気配察知はなかなか燃費がいい。範囲はあまり広くは無いけどなかなか使える。
………狙撃は…なんか遊ばれてる感が。魔導書さん、意志あるよね?
そういえば、翻訳のスキルは創った日からほぼ毎日、動物相手に使っている。………こっちの言葉は通じないけど。
今日もこれから河辺に行って翻訳を使う予定。
家の東側にある川に着く。丁度、鴨っぽい鳥が水に浮かんで鳴いているので、スキルを使用。
「スキル:翻訳、オン」
鳥の声が人の言葉に聞こえるようになってくる。
今日は風が冷たい…とか、この冬最大の寒波がくる…とか言っている。しばらくすると、一緒にいた鳥達と共に飛び去って行った。急ごう、風が止む前に…とか喋っていた気がする。
1時間ほど居たので気温も少し下がってきていたし、ちょうど制限時間も切れたのでそろそろ帰ろう、そう思った矢先だった。
ポーン!!!
脳内で電子音が響く。スキルを創った時よりもだいぶ大きい音だった。
何事かと思い、魔導書を開く。
文字が現れ、点滅していた。
《スキル:翻訳をグレートアップします。よろしいですか? YES/NO》
……これは………来たんじゃないか…!?
YESに触れるとまた電子音。
そして。
《スキル:翻訳が相互翻訳にグレートアップしました。》
おおおおおおっっっ!!
やった!待ち望んだ相互翻訳だ!!!!
興奮覚めやらぬ中、一覧で確認する。
《スキル:相互翻訳》
効果:『使用者の半径50メートル以内に存在する生物の言語を相互で翻訳する事が可能になる』
制限時間:30分
再使用可能時間:5分
必要MP:10
なにこれかなり良い。
半径50メートル以内とか太っ腹すぎる!!
嬉しい限りだね。これで目標に一歩前進できた!!
∵∴∵∴∵∴∵∴∵∴∵
上機嫌で家に帰ると、母さまに部屋に来るように言われた。
「リュー、半年前の話だけど、覚えてる?」
あ、やっぱりそのことなんだ。
「うん、覚えてるよ。戦いを教えて欲しいって僕が頼んだ話だよね」
「そうよ。あれから、意志は変わらない??」
そんなの愚問だよ。
「当然、変わらないよ。」
「そう………意志は固いのね…。…分かったわ。私が師となって、あなたに戦いを、魔術や剣術を教えてあげる。」
「ありがとうかあさま。これからよろしくね。」
「そうね。……ただし、ひとつ条件を付けるわ。」
条件か……。何だろう。
「私が十分に満足する強さに達するまで、絶対に冒険者になろうとしないこと。それに達しない限り、たとえ30歳になったとしても冒険者にはならせないわ。」
まあ、冒険者なんて命のやり取りをする危険な職業だ。こんな条件を付けるのも当然だろう。
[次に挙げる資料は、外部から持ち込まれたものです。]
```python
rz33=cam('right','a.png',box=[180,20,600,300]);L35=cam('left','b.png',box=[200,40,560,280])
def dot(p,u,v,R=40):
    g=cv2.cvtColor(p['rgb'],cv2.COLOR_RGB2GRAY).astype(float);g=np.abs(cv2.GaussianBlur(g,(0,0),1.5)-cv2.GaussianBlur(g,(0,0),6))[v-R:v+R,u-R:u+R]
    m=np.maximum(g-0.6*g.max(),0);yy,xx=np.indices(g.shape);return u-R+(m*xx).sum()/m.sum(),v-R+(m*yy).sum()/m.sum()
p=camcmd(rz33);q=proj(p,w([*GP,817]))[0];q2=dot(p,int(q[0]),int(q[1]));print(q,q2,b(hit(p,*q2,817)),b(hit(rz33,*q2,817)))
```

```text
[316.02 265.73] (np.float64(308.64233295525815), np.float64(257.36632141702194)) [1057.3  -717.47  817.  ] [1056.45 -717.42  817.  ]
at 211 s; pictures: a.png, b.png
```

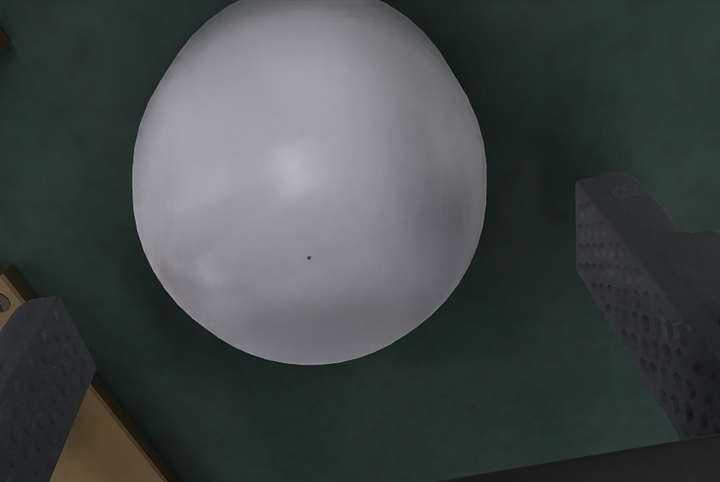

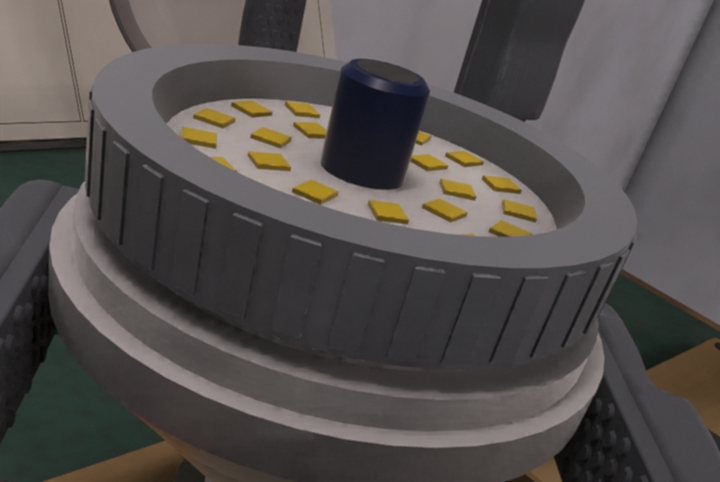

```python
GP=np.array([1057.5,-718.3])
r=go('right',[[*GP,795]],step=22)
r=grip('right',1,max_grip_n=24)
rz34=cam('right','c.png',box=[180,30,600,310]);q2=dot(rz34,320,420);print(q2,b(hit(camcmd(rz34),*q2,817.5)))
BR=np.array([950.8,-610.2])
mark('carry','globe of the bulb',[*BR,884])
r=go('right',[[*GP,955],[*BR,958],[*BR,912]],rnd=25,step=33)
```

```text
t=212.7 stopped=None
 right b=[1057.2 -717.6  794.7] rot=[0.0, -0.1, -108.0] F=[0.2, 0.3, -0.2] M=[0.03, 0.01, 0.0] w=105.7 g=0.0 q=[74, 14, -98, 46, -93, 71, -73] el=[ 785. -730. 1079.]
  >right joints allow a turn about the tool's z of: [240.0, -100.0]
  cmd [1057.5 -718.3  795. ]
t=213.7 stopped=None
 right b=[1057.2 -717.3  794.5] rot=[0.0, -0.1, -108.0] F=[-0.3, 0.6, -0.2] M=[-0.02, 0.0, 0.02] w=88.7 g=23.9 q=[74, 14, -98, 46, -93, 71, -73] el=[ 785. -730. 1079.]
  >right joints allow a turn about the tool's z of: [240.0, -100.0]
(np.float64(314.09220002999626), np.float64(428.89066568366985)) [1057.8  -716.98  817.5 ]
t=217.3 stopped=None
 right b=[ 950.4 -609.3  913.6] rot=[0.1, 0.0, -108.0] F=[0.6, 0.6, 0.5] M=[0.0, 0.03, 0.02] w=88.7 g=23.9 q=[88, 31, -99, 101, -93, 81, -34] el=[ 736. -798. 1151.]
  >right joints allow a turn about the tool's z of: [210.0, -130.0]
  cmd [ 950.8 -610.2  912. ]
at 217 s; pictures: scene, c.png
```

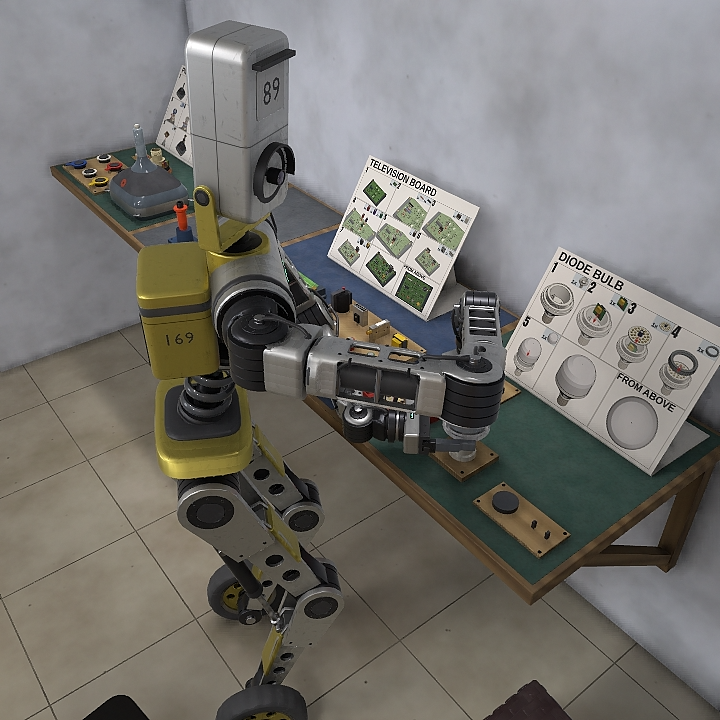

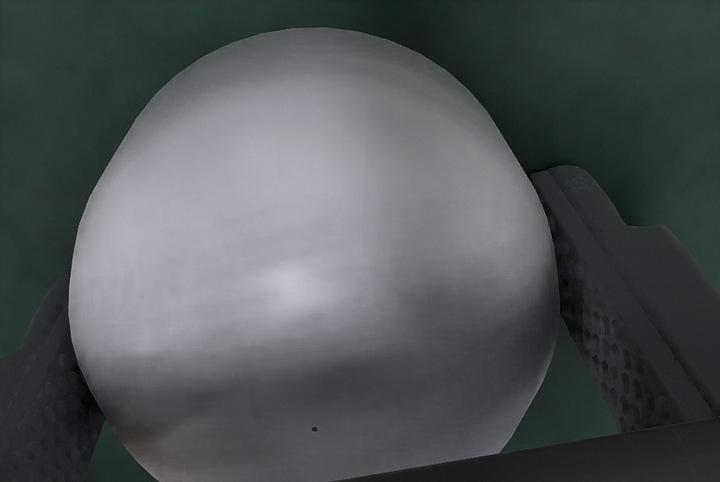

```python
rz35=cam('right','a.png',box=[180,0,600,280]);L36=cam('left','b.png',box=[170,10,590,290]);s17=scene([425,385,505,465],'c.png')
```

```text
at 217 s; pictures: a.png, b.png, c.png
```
「うん、それでいいよ。じゃあ早速、魔術について教えて?」
僕がそう言うと、母さまは本棚から本を探してパラパラと開くと、最初のほうのページで手を止め、開いたまま渡してくる。本にはなにやら絵が描いてある。
「それじゃあさっそく。まずは魔術の基本から。魔術にはそれぞれ属性があるわ。大きく分けて6つ、火、水、風、地の四元素に加えて光、闇の属性が存在している。属性は互いに干渉し合い、弱めあったり強めあったりする。互いの関係はその絵にある通り。あと、複数の属性の魔術を組み合わせた合成魔術なんかもある。ここまではいい?」
ちょっと、ちょっとちょっと。それ明らかに5歳児に教えるスピードじゃないよ……?僕が本当に5歳だったら絶対覚えられない気がする。
「うん、火と水、風と地、光と闇が相反する属性って事だよね?」
「そう。これらの魔術は詠唱や魔道具を使う魔術師もいれば、陣を敷く者もいる。まあ、人によって大分発動条件は違うわね。ちなみに私は詠唱を主体に使う」
ほうほう。魔道具とかあれば素早く発動できていいなあ。